Se fue. Andará en algún pueblo de Bolivia o Perú explicando lo que es un mate y leyéndoles el libro de Galeano que yo le regalé. Pobre Victoria. Nació en una época equivocada y nunca se va a poder corregir. Yo, en cambio, no sé. A mí también me quisieron hacer nacer como si estuviera en otra época, o en otro país; como si la revolución hubiera triunfado, y yo acepté. Pero después de que ganamos; después de que se terminaron los bailes y los toques pro cambio; después de que Victoria se fue, un poco decepcionada, para terminar de decepcionarse fuera del Uruguay; después de que mi padre pasó de ser militante a funcionario (sí, obvio: del Ministerio de Defensa); después de todo eso, yo me quedé en un gran no sé. No sé nada. No entiendo nada. Pero me parece que a esta altura todo es traicionar.

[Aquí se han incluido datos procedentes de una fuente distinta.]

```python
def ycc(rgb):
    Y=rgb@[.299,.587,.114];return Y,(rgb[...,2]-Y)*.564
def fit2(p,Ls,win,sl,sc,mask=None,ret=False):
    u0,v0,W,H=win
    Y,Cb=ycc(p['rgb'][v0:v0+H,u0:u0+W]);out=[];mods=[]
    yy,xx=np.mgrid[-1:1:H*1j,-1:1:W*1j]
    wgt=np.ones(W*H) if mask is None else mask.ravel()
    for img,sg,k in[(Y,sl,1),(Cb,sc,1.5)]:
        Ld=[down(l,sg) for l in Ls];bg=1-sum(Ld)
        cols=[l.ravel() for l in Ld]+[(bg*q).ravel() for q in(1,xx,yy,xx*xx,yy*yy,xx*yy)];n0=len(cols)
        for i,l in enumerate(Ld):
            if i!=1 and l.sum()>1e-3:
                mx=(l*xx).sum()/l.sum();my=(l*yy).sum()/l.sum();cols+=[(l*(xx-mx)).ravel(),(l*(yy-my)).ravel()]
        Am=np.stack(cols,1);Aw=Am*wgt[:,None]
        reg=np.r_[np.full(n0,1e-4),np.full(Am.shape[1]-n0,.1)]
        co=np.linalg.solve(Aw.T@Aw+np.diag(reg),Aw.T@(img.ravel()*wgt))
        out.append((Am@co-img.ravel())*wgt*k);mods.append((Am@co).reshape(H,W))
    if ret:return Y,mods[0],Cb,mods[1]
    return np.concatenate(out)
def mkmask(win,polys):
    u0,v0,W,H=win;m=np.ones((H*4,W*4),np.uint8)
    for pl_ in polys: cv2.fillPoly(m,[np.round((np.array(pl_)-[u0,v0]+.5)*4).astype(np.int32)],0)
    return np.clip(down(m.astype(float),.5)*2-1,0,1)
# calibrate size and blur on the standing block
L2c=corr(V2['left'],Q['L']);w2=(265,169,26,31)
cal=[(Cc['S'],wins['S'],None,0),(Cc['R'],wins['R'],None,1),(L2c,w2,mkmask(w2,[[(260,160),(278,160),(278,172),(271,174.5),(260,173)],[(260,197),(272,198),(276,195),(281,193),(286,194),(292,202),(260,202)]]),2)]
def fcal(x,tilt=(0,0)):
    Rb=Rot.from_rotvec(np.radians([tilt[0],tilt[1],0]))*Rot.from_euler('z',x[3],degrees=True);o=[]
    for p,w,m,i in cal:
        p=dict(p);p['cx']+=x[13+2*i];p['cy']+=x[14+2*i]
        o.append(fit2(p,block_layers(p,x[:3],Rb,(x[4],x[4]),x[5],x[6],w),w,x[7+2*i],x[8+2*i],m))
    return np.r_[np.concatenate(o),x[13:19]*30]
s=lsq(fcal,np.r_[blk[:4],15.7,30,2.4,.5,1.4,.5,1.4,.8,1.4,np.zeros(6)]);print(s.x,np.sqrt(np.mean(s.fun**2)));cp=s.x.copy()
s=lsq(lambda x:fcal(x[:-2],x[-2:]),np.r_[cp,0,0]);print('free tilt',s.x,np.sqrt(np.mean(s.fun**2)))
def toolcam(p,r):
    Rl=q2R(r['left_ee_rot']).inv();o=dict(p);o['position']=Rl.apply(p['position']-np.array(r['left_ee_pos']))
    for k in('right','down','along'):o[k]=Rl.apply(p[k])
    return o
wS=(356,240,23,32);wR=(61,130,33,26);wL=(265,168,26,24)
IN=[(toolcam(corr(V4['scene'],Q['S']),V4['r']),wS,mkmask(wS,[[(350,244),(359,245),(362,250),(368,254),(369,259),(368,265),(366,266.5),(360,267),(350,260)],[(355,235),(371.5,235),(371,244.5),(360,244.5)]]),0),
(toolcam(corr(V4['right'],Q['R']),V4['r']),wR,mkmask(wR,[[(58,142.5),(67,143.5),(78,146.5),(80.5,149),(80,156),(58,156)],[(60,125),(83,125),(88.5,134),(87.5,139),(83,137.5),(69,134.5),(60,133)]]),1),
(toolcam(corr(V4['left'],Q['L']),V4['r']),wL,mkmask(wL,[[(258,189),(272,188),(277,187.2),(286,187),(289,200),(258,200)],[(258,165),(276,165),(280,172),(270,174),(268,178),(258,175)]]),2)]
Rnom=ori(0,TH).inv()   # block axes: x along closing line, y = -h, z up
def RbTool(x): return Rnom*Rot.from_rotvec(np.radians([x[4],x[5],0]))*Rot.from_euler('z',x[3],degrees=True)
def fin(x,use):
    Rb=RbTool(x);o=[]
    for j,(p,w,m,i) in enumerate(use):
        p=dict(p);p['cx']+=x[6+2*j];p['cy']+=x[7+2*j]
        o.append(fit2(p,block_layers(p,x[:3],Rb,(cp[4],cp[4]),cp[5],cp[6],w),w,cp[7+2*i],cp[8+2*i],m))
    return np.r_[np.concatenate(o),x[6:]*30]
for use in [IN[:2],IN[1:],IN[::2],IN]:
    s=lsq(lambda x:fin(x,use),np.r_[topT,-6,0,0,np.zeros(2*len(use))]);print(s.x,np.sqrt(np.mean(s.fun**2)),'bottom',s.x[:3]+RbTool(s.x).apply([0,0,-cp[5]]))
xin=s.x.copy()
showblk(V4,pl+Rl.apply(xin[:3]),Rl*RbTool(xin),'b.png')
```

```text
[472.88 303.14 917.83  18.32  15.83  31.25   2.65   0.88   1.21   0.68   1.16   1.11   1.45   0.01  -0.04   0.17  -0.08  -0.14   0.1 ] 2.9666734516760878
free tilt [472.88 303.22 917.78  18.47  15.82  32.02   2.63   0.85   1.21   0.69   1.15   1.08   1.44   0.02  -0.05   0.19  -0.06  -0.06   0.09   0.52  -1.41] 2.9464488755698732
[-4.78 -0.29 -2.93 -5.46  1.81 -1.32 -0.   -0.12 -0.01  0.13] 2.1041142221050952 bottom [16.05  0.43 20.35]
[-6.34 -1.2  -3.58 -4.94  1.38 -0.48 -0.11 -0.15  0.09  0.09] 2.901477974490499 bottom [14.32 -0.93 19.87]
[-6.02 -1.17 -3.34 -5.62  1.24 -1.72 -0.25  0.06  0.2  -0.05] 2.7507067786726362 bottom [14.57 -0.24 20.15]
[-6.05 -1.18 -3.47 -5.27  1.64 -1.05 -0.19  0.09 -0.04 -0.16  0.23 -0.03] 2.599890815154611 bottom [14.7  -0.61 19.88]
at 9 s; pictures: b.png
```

El gobierno de izquierda abrió un shopping. Le pedí a mi madre que me explicara un poco y me repitió algunas cosas que había oído por ahí. Que no era sólo un centro comercial, que hacía falta un lugar para que la gente se encontrara... Le miré los ojos y supe que en el fondo ella estaba tan despistada como yo. Le dije, en broma, si el shopping se iba a llamar Emilio Frugoni o Carlos Quijano. No se rio. Tampoco dijo “estúpido”, como la otra vez. Sólo hizo una mueca y miró hacia abajo.

Ella cedió, y sé que va frecuentemente. Eso sí, va con el termo lleno de calcomanías. Yo no. Yo me juré no ir.

Pero hoy no me aguanté. Era domingo. Ocho de la noche. Tanto frío. Victoria en no sé qué parte del mundo, derrotada. Nada para hacer. Nadie.

La excusa fue ir a comprar un libro. Un buen pretexto. En realidad yo quería hallar a una persona que me dijera que le importo y que me necesita para continuar viviendo. Al libro lo encontré inmediatamente.